Thornwell did that for his state, and he wasn’t alone. Fellow senior Justin McKie and sophomore P.J. Dozier are both from Columbia, and the Gamecocks have quite a bit of young talent on their roster, as well as a five-man recruiting class headlined by four-star prospect David Beatty and former Delaware guard Kory Holden, who sat out this past season as a transfer.

The South Carolina program is as healthy as it’s been in decades, and Thornwell has as much to do with that fact as anyone.

“I have been born and raised in South Carolina,” Thornwell said, saying that all of the South Carolina natives play “for the same reasons, for our family, for our state. We all grew up in South Carolina. We all have been through the struggles and with the program.”

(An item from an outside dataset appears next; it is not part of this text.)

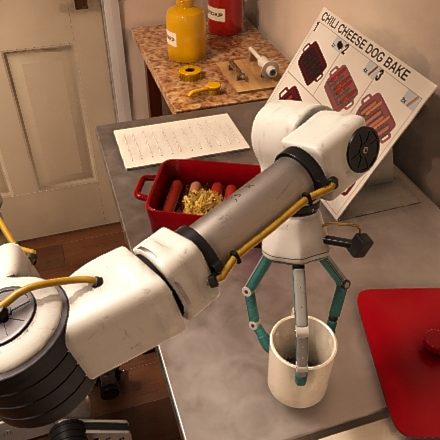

“For us all to be in the spotlight is just tremendous because we don’t feel like we get the recognition that we deserve.”

The Gamecocks certainly got plenty of recognition last weekend, becoing the focal point of the nation’s glare as they played a the biggest role in putting an end to the soap opera that was Duke’s season.

And Thornwell is going to find himself getting plenty of recognition on Friday night, as the Bears will focus plenty of their attention on slowing down the Gamecock star.

After all, three hours of film on one player is a lot of film.

“They exaggerate so much,” Baylor head coach Scott Drew said. “It was only two and a half.”